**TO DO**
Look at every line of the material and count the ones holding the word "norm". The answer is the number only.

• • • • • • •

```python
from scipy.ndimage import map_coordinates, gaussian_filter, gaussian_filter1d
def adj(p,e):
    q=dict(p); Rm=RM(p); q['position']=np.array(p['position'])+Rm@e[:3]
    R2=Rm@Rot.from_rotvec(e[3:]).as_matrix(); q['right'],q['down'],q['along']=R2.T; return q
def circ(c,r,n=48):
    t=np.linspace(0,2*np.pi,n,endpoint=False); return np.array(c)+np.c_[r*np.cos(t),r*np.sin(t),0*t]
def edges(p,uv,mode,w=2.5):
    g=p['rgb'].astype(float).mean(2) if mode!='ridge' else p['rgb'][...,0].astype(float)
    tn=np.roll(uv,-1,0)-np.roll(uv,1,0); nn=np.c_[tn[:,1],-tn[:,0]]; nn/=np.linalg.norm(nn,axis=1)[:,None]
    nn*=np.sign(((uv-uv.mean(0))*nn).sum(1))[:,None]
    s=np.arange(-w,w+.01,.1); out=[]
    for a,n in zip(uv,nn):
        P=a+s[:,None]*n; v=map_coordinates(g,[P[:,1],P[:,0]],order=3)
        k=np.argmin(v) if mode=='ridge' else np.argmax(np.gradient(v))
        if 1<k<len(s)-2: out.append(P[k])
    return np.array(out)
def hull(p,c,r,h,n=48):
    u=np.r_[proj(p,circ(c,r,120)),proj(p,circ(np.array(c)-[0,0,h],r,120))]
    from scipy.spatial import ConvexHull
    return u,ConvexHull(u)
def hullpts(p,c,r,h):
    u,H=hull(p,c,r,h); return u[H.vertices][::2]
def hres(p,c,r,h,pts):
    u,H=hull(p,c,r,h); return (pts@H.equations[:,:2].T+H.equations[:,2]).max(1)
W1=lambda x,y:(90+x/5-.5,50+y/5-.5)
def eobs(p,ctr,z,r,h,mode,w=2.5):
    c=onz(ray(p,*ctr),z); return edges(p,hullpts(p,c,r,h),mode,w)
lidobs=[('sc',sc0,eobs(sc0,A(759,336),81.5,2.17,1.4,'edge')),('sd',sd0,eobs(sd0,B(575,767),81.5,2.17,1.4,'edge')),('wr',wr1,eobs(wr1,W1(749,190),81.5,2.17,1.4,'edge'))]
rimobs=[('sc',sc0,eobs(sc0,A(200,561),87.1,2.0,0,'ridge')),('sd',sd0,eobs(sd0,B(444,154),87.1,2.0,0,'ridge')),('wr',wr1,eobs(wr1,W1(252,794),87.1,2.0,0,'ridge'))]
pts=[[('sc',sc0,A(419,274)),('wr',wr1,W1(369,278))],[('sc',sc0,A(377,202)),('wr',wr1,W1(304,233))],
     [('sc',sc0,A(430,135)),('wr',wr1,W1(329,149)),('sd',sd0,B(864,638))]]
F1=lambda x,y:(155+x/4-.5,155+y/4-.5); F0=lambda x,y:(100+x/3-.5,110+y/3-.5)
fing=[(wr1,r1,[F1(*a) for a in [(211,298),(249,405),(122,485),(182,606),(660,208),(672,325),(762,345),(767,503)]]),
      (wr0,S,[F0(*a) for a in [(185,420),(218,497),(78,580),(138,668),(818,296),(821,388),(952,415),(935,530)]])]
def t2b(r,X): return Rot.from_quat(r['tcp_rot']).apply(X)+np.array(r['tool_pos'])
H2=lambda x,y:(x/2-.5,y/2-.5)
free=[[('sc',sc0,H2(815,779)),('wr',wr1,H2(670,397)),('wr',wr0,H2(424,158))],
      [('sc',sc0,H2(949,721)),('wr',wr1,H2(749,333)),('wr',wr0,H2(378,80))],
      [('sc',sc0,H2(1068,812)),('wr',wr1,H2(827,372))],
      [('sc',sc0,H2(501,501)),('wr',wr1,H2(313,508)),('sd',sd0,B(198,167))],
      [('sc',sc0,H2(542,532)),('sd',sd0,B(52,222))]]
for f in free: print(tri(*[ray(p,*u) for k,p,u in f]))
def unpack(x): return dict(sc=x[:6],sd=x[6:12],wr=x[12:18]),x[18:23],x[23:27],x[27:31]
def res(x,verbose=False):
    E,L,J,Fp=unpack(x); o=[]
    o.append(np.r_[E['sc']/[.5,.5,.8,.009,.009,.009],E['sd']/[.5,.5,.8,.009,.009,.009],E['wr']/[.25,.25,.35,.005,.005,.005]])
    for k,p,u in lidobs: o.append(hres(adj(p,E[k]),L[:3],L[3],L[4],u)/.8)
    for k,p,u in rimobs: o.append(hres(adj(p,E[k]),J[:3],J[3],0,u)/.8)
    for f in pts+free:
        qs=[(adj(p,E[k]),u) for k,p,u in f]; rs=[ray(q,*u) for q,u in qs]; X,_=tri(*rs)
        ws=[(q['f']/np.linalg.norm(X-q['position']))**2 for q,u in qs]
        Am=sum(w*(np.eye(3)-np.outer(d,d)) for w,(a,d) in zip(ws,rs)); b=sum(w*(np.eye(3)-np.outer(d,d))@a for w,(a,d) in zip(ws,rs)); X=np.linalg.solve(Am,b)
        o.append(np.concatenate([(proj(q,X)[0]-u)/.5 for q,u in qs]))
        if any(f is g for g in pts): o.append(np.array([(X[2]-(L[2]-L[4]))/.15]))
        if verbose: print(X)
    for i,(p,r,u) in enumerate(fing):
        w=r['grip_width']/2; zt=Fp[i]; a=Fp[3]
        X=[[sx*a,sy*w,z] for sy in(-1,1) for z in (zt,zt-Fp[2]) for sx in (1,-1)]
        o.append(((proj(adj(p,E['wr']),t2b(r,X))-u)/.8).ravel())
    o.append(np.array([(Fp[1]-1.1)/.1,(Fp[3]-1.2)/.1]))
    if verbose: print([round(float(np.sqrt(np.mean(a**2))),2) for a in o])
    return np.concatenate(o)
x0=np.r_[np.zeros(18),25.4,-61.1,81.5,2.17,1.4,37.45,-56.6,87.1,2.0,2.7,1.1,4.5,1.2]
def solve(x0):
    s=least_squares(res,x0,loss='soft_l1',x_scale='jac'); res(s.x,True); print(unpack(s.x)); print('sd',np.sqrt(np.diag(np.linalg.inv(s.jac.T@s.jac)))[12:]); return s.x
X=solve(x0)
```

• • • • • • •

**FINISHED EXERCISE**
2